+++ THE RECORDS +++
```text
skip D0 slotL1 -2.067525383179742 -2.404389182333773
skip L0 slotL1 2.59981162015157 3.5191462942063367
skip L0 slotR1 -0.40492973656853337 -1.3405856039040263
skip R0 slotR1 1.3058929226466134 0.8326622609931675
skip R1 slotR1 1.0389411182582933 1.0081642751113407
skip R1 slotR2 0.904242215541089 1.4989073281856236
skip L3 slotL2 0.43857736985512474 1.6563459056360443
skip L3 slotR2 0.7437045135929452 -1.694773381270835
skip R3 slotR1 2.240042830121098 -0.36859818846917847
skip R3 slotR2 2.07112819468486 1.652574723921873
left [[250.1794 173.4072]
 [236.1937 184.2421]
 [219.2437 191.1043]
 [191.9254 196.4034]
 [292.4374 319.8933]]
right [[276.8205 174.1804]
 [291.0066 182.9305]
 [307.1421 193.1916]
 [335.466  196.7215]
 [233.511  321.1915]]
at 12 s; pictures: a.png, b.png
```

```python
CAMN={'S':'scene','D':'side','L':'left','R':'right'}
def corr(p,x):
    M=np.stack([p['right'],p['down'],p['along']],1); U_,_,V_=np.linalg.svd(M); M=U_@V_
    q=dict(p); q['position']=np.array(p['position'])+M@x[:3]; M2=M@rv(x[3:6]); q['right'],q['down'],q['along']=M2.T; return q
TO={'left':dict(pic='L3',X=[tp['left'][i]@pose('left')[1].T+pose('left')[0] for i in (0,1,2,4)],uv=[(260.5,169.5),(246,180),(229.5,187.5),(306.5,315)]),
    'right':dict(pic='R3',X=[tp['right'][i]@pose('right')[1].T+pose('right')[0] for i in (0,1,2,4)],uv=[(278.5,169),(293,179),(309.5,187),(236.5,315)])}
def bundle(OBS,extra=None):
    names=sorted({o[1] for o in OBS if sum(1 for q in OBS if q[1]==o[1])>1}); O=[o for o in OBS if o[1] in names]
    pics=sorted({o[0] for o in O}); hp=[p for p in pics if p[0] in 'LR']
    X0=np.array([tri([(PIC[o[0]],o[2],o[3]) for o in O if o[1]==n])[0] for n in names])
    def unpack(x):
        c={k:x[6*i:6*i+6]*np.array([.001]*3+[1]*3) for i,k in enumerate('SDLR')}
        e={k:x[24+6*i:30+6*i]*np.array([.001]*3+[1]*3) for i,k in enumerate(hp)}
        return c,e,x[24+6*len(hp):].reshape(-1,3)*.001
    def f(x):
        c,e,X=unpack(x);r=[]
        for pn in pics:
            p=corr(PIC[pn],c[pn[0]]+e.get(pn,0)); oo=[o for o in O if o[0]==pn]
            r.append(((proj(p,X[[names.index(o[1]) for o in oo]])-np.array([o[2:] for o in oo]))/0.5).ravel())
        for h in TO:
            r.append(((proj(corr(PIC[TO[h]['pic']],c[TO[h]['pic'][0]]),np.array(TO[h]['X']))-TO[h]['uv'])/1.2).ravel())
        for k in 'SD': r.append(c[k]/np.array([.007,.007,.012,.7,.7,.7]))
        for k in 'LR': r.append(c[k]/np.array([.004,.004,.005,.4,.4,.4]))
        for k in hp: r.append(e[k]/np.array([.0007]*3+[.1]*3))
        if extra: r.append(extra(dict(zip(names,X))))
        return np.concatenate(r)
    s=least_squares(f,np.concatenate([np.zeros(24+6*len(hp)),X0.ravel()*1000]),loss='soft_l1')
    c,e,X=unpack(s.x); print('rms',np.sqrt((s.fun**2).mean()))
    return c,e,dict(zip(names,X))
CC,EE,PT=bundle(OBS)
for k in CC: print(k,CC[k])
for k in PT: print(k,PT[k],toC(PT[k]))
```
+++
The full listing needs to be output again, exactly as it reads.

```text
skip D0 slotL1 -2.067525383179742 -2.404389182333773
skip L0 slotL1 2.59981162015157 3.5191462942063367
skip L0 slotR1 -0.40492973656853337 -1.3405856039040263
skip R0 slotR1 1.3058929226466134 0.8326622609931675
skip R1 slotR1 1.0389411182582933 1.0081642751113407
skip R1 slotR2 0.904242215541089 1.4989073281856236
skip L3 slotL2 0.43857736985512474 1.6563459056360443
skip L3 slotR2 0.7437045135929452 -1.694773381270835
skip R3 slotR1 2.240042830121098 -0.36859818846917847
skip R3 slotR2 2.07112819468486 1.652574723921873
left [[250.1794 173.4072]
 [236.1937 184.2421]
 [219.2437 191.1043]
 [191.9254 196.4034]
 [292.4374 319.8933]]
right [[276.8205 174.1804]
 [291.0066 182.9305]
 [307.1421 193.1916]
 [335.466  196.7215]
 [233.511  321.1915]]
at 12 s; pictures: a.png, b.png
```

```python
CAMN={'S':'scene','D':'side','L':'left','R':'right'}
def corr(p,x):
    M=np.stack([p['right'],p['down'],p['along']],1); U_,_,V_=np.linalg.svd(M); M=U_@V_
    q=dict(p); q['position']=np.array(p['position'])+M@x[:3]; M2=M@rv(x[3:6]); q['right'],q['down'],q['along']=M2.T; return q
TO={'left':dict(pic='L3',X=[tp['left'][i]@pose('left')[1].T+pose('left')[0] for i in (0,1,2,4)],uv=[(260.5,169.5),(246,180),(229.5,187.5),(306.5,315)]),
    'right':dict(pic='R3',X=[tp['right'][i]@pose('right')[1].T+pose('right')[0] for i in (0,1,2,4)],uv=[(278.5,169),(293,179),(309.5,187),(236.5,315)])}
def bundle(OBS,extra=None):
    names=sorted({o[1] for o in OBS if sum(1 for q in OBS if q[1]==o[1])>1}); O=[o for o in OBS if o[1] in names]
    pics=sorted({o[0] for o in O}); hp=[p for p in pics if p[0] in 'LR']
    X0=np.array([tri([(PIC[o[0]],o[2],o[3]) for o in O if o[1]==n])[0] for n in names])
    def unpack(x):
        c={k:x[6*i:6*i+6]*np.array([.001]*3+[1]*3) for i,k in enumerate('SDLR')}
        e={k:x[24+6*i:30+6*i]*np.array([.001]*3+[1]*3) for i,k in enumerate(hp)}
        return c,e,x[24+6*len(hp):].reshape(-1,3)*.001
    def f(x):
        c,e,X=unpack(x);r=[]
        for pn in pics:
            p=corr(PIC[pn],c[pn[0]]+e.get(pn,0)); oo=[o for o in O if o[0]==pn]
            r.append(((proj(p,X[[names.index(o[1]) for o in oo]])-np.array([o[2:] for o in oo]))/0.5).ravel())
        for h in TO:
            r.append(((proj(corr(PIC[TO[h]['pic']],c[TO[h]['pic'][0]]),np.array(TO[h]['X']))-TO[h]['uv'])/1.2).ravel())
        for k in 'SD': r.append(c[k]/np.array([.007,.007,.012,.7,.7,.7]))
        for k in 'LR': r.append(c[k]/np.array([.004,.004,.005,.4,.4,.4]))
        for k in hp: r.append(e[k]/np.array([.0007]*3+[.1]*3))
        if extra: r.append(extra(dict(zip(names,X))))
        return np.concatenate(r)
    s=least_squares(f,np.concatenate([np.zeros(24+6*len(hp)),X0.ravel()*1000]),loss='soft_l1')
    c,e,X=unpack(s.x); print('rms',np.sqrt((s.fun**2).mean()))
    return c,e,dict(zip(names,X))
CC,EE,PT=bundle(OBS)
for k in CC: print(k,CC[k])
for k in PT: print(k,PT[k],toC(PT[k]))
```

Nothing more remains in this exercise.